News Sifting...Thursday Edition
Here's some of what has caught my attention in the last couple of days (other than Scarlett Johannson's engagement and the fact that my tax rebate has not arrived yet...)
National Geographic has released a new international survey ranking the green habits of consumers. Somewhat predictably, the USA comes in at about the same position as the Mariners, if say this were the AL West. While Americans' environmental consumption habits are well known, this survey appears somewhat suspect to me. It doesn't look like it adjusts for differences in income and choices (other than availability of mass transit).

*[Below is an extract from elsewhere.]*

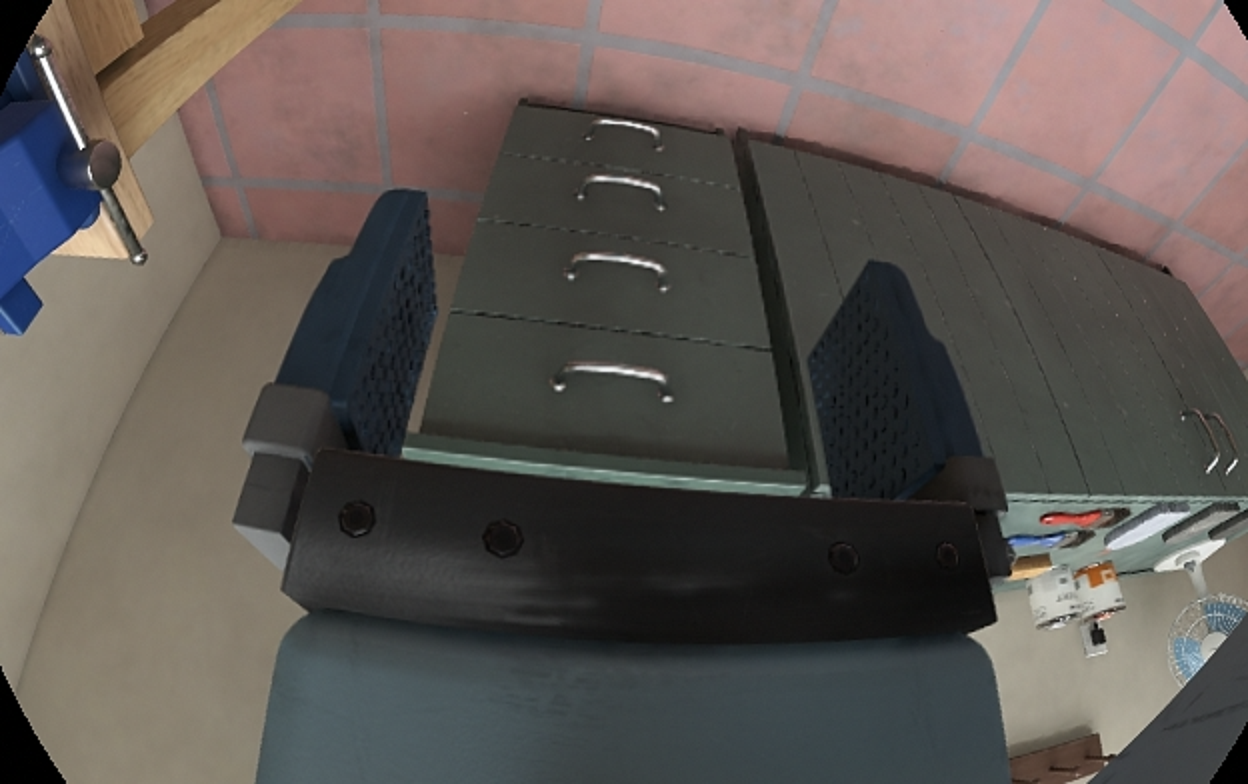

It's easy for Brazil to be tops for their choice of small homes and less reliance on fossil fuels when the choices available to them are small houses and no central heating or air conditioning. As we've seen in China, when standards of living rise, people may make less green choices. Still, you need to do better, my fellow Americans. You can start by buying a Friends of the Hylebos 25th Anniversary canvas grocery bag!

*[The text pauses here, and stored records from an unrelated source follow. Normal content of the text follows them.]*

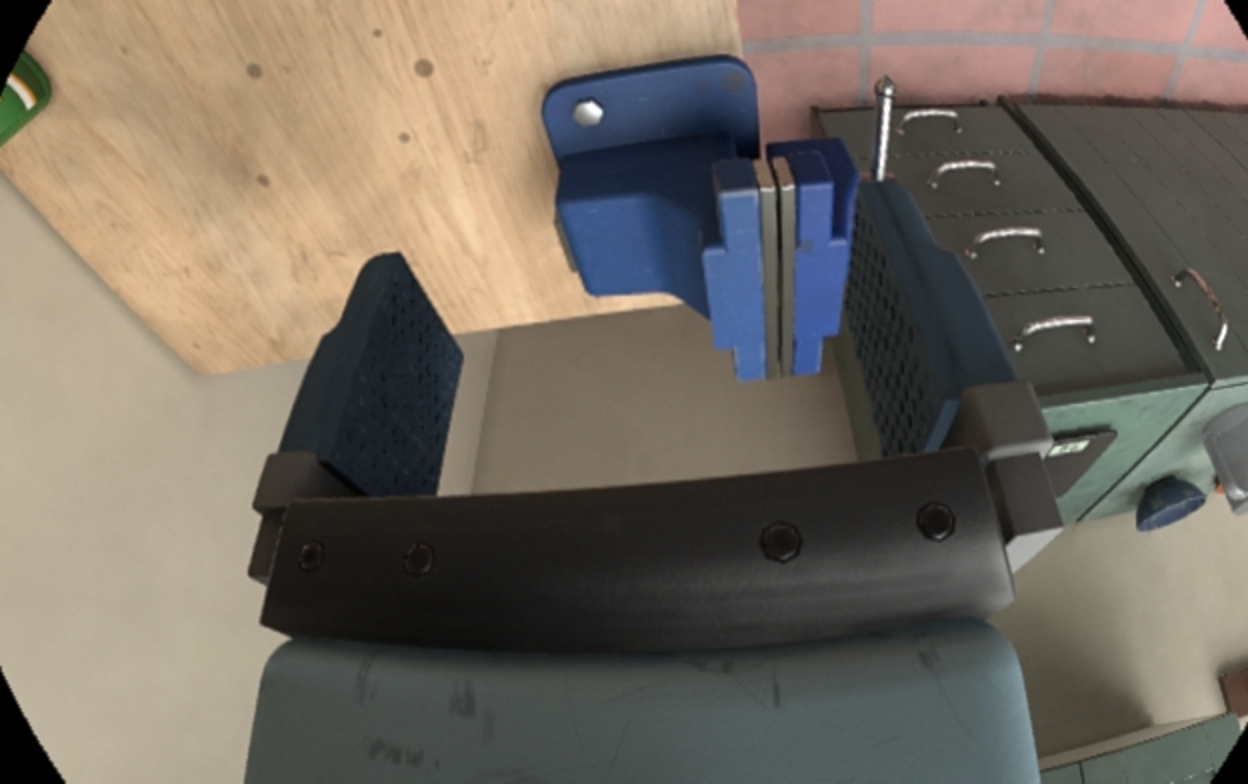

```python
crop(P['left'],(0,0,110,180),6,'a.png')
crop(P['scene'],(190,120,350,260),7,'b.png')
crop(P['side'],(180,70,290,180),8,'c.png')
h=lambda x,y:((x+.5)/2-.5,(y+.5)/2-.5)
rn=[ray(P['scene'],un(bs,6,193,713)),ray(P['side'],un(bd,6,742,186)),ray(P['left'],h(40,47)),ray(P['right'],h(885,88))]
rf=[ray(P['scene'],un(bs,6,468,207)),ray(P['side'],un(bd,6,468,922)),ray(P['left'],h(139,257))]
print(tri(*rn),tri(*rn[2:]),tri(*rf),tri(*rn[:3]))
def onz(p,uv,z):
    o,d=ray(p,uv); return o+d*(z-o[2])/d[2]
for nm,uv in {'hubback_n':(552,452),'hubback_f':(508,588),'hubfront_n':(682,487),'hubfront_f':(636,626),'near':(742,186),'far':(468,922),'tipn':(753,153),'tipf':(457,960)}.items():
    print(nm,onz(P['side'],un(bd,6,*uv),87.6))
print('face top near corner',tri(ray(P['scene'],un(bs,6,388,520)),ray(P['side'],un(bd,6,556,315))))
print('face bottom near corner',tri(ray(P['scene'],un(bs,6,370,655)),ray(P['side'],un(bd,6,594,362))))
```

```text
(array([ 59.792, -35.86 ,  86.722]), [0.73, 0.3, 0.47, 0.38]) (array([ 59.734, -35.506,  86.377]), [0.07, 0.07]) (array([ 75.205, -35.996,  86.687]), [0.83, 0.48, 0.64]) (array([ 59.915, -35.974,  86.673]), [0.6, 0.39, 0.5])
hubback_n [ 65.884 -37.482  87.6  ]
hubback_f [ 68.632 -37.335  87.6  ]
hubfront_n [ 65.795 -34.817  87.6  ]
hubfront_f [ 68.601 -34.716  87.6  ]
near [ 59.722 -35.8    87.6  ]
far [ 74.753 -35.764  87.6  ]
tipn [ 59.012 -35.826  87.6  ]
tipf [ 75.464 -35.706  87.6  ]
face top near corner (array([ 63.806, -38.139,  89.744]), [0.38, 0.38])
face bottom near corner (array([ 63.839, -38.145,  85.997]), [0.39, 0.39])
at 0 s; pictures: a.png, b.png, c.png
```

What is the Lindsey Lohan of the alternative energy movement? Biofuels, or so it would seem. No, I don't mean that biofuels have been out drinking and passing out in cars (or appearing in clunkers like Herbie: Fully Loaded, for that matter)...stay with me on this forced analogy, will you. It's all I got...
Anyhow, early in their career, biofuels were hailed, hyped and overhyped (and one would presume, overhailed, too) as the answer to global warming, air pollution, foreign oil dependence, and other things. They were the cute, freckle-faced 12 year old dream alternative fuel. But, just a few years later, and biofuels are not that cute anymore. In fact, they are now getting bad press from all directions. An article in the P-I about biofuels troubles.
The WSJ takes a stab at getting the backlash going (though with a kind of odd Suzanne Somers reference that makes you wonder if the column author has an unrequited love thang).
Congress, of course, was shocked to find out that supply and demand were intertwined. And at least one North American town takes an ethical stand against biofuels.